I had almost reminded her of the pain she had caused me. Something I had never done. I wished I could explain to her how it had felt; what it was like spending months wondering if she was going to change her mind. I hadn't really thought that she would, but there had been the fear. The chance that she could be taken from me. Or worse, that she would simply choose to leave. How would she ever understand that when she was the only woman I had ever loved this way? Maybe a comparison? How would she have reacted if I had insisted that Tanya was a dear, close friend who I would not be parted from? Especially if Tanya had made her intentions clear from the get go? I smiled as I thought of her probable reaction. Given her response after just being told of the torch Tanya had carried, I could picture it. I almost wanted to chuckle. It faded quickly.

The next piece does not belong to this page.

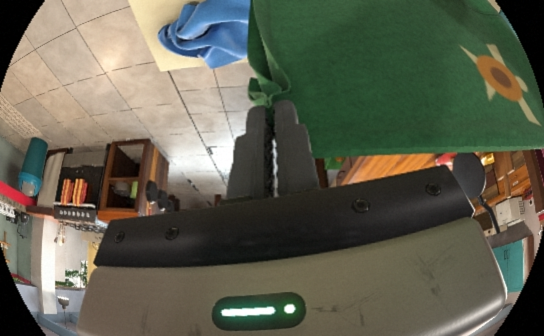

She didn't understand. She couldn't see past her friendship with Jacob. Maybe she didn't even want to. She couldn't understand that his loyalties weren't totally with her anymore. That they never would be again. There was something higher for Jacob now. Something more important than his friendship with Bella. My daughter. Every other care and thought was sublimated by that. That still rankled. It wasn't that I bore him any ill will, or that I didn't think he was good enough, (well, maybe not quite good enough, she was my daughter after all). The real issue for me was the 'inevitability' of it. I wasn't sure that I believed in it. I didn't like the idea that her whole future had been decided without her having any say in it.
I understood how Jacob felt. I had heard it and I understood the…grace of it. The perfection. He was entirely pure in his devotion. As far as Jacob Black was concerned the world revolved around her. Everything she did made him happy. But Renesmee? Well, she loved Jacob there was no question. And she did think of him as being 'hers'. But she also thought of Bella that way. She thought of me that way. Even the others to a much lesser extent. But we were all hers. We were the people who loved her and so we belonged to her.
I truly believed what I had said to Bella, if Jacob was Renesmee's choice then I would accept it and be happy for them both. But I just couldn't allow him to be her only choice; her only option and experience. It felt…wrong.
Just like this. I shouldn't have left. This time I listened to myself. It would be dawn in a few hours. I stopped dead and turned around. I needed to go back. Bella was my wife. I shouldn't have left.
How could I have done this? Bella had agreed to my idea, she had told Jacob even though she knew his probable reaction. She had then almost been attacked by her best friend. Just to make her day complete I had then picked a fight and abandoned her. I was not worthy of her. I never had been. I would keep trying though. I shouldn't have left.
* * *
BPOV
I leapt up from the floor. Edward was coming back. I could hear him approaching. I wanted to run and meet him, but I couldn't just leave Renesmee. I was at the front door in a second, flinging open the door. I would see him in just a few seconds. We would work this out. I knew that I hadn't been fair. Edward wasn't exactly wrong. Although I still believed that Jake was sorry, I couldn't expect Edward to wave it away. If our positions had been reversed I wouldn't have been nearly as understanding. It was easier to accept risk to myself than to Edward. He would feel the same.
He was here. I saw him the instant he emerged from the trees and his eyes met mine. He was sorry too. My heart should be pounding. Oh thank god. He rushed to my side, but he didn't touch me. He didn't break our gaze. He opened his mouth but he didn't speak. He closed it again. He didn't know what to say. Neither did I. So I took his hands in mine and concentrated.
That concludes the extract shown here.